Dongju Kang received her B.F.A. and M.F.A. in Fine Arts from Seoul National University of Science and Technology. She currently lives and works in Seoul.
Installation
view of 《The Night Before》 © DOOSAN
Gallery
DOOSAN
Gallery Seoul is pleased to present 《The Night Before》, a solo exhibition by
Dongju Kang, from September 2nd to October 3rd, 2015, in Seoul. Kang won the
5th DOOSAN Artist Award in 2014, and her work documents urban landscapes with
paper and carbon paper.
Kang
wanders through different parts of the city, capturing the subtle changes in
the urban landscape at night. Instead of working during the day when everything
is in sharp focus, Kang chooses to work at night in order to reserve the visual
elements and manifest the senses that are not easily expressed.
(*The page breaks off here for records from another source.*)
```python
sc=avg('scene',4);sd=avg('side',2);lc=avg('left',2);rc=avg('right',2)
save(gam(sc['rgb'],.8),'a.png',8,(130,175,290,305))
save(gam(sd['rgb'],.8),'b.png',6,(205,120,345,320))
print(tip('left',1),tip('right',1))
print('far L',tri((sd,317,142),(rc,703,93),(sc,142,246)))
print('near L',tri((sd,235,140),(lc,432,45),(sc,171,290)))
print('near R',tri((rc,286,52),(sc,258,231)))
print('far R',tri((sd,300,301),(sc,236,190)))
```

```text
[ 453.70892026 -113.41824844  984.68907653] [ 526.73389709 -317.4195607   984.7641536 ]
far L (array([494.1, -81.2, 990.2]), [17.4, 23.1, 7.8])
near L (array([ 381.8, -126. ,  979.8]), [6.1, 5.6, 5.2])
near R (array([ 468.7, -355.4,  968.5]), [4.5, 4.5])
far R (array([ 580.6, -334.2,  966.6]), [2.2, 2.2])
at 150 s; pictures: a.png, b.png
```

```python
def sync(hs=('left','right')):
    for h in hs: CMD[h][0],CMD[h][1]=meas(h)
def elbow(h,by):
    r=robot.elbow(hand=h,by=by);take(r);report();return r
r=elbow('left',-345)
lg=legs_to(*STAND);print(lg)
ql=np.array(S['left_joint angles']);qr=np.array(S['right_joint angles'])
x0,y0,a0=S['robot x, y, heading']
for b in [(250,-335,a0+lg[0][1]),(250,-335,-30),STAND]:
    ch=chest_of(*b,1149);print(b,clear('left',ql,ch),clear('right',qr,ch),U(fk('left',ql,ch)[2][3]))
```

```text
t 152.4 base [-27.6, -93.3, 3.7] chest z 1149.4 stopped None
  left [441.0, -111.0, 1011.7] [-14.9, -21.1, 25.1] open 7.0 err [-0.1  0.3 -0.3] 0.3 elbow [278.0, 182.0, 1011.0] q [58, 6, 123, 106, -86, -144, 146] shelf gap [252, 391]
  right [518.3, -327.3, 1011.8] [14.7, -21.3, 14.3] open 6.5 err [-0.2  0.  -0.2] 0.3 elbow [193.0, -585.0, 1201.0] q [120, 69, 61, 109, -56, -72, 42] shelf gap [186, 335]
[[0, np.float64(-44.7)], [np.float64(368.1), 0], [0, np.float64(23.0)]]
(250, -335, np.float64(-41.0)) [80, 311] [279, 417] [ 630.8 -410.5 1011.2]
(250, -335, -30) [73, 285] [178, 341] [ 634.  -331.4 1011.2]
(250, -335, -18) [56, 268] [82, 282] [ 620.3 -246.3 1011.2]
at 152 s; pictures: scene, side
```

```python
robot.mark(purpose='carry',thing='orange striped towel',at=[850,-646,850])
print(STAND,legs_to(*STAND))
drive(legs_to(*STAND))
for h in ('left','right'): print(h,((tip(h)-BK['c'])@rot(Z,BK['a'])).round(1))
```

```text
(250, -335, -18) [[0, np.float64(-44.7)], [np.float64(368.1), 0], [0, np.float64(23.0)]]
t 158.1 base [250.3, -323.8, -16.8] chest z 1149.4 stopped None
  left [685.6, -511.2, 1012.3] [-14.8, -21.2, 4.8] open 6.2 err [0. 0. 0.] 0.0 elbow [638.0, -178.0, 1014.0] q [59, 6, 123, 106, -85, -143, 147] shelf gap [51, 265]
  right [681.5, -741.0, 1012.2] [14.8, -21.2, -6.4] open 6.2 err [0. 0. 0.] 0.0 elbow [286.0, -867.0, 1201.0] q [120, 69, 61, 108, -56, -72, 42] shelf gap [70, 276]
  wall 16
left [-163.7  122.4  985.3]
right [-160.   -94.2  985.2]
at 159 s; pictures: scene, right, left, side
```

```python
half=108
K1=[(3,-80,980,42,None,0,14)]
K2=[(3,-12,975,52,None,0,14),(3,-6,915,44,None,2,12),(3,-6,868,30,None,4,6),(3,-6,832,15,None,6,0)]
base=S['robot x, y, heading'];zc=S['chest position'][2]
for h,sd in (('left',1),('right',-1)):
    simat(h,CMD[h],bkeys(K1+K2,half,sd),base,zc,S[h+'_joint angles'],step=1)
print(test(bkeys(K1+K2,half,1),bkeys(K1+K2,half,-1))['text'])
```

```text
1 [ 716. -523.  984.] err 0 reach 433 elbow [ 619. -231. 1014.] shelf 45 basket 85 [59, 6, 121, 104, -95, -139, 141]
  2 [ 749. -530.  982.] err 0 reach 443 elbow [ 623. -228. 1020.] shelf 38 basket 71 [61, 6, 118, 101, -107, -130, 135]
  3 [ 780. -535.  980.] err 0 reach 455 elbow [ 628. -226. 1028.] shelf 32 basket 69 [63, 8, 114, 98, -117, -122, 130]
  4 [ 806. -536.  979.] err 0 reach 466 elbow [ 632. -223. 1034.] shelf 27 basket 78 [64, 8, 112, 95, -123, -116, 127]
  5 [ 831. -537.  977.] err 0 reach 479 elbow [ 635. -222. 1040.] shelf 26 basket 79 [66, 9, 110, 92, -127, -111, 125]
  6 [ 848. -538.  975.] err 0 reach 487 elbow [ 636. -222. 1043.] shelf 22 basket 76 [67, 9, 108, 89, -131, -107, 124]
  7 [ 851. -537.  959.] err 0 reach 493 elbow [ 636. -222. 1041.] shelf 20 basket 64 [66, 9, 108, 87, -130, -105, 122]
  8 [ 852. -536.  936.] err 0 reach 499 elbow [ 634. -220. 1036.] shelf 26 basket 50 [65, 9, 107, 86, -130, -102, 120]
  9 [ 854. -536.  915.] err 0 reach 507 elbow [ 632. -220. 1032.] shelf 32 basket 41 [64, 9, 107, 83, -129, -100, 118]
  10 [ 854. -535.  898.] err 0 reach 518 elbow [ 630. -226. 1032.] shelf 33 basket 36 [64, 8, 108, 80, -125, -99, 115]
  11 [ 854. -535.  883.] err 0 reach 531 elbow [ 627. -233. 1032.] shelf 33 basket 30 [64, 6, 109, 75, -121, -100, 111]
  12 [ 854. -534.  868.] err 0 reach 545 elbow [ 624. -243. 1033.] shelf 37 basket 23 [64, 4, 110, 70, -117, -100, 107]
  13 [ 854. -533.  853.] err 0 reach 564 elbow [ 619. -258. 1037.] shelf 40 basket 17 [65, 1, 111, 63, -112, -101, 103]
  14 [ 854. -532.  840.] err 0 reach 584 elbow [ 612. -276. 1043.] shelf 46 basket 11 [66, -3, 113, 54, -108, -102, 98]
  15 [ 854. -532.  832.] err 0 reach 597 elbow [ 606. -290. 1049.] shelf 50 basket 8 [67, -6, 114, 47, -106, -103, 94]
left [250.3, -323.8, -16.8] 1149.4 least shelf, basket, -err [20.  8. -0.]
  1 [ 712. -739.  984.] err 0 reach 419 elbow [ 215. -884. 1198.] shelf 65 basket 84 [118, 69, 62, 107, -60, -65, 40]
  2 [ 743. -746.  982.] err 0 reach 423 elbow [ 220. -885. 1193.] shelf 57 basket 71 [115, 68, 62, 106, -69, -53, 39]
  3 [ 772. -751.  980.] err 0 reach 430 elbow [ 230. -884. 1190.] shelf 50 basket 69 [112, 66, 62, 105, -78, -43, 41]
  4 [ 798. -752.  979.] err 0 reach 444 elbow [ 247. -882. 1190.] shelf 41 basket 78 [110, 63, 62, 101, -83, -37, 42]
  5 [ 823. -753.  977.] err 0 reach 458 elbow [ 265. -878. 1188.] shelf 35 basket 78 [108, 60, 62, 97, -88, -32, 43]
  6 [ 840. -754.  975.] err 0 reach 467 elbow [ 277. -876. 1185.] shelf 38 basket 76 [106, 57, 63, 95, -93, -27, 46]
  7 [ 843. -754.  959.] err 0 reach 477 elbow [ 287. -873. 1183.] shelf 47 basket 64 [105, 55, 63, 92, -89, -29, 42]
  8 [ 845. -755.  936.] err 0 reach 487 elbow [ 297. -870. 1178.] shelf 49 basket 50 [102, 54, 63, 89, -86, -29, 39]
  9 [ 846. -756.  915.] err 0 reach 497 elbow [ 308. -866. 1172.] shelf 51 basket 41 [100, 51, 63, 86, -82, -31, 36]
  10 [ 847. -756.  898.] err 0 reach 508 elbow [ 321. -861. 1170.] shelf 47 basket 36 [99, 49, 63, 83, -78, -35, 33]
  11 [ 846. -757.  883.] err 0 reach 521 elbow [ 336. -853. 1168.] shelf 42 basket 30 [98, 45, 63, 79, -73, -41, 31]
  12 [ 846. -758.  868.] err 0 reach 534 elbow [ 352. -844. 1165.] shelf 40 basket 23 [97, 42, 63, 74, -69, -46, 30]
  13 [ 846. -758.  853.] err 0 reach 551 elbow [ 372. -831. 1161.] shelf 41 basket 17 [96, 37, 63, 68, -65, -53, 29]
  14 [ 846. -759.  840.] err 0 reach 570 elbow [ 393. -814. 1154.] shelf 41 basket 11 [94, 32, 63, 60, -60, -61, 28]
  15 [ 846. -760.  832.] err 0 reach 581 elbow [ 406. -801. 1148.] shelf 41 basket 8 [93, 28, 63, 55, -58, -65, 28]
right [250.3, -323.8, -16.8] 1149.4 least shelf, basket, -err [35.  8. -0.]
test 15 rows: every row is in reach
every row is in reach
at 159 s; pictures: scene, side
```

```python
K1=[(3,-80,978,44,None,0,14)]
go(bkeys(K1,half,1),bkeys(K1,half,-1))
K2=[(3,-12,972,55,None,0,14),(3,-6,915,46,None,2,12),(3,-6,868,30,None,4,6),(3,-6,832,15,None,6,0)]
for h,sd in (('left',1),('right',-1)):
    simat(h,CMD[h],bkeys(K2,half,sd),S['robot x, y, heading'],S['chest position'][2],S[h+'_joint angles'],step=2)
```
On paper on top
of carbon paper, Kang documents how the dim lights of the night change with
time and space.
Carbon paper is an excellent material through which to transfer
the image and sensibility of the night onto the paper. While drawing on paper
portrays light with black pencil lines, drawing on paper with carbon paper
beneath it captures light through the absence of lines. Just as only a small
amount of light is required to illuminate the surrounding in the darkness of
the night, Kang’s carbon paper drawings are left with dim traces that are
indecipherable at first.
Installation
view of 《The Night Before》 © DOOSAN
Gallery
For
the exhibition The Night Before, Kang presents drawings that capture her
movement, from leaving her home, roaming around in spontaneous routes, and
returning home. She photographed what she saw during her journeys, stopping
every 100 steps and capturing the surface of the ground on the paper. In the
works Light Drawing and Ground
Drawing, three different journeys with same point of departure
and arrival document the landscape of light and the city.
The accumulation of
time is evident in Light Drawing, in which the artist
drew images of her stopped moment on paper using different carbon paper each
time her stopped. The three drawings made with 18, 36 and 38 sheets of carbon
paper capture three different journeys and times, and portray the night landscape
in different concentrations In Ground Drawing, in the same manner, the texture
of the ground is transferred onto paper with gaps filled in with pencil every
18, 36 and 38 times the artist stops her movement, and documents time that’s
paused but not stopped.
Kang’s drawings continue
on for a long time according to the changes in time and space, and demand from
the viewer the time to experience her work. Just as a certain period of time is
needed in order to recognize subjects in the dark, Kang’s drawings gradually
expose the changes of time in spaces that are at first indecipherable.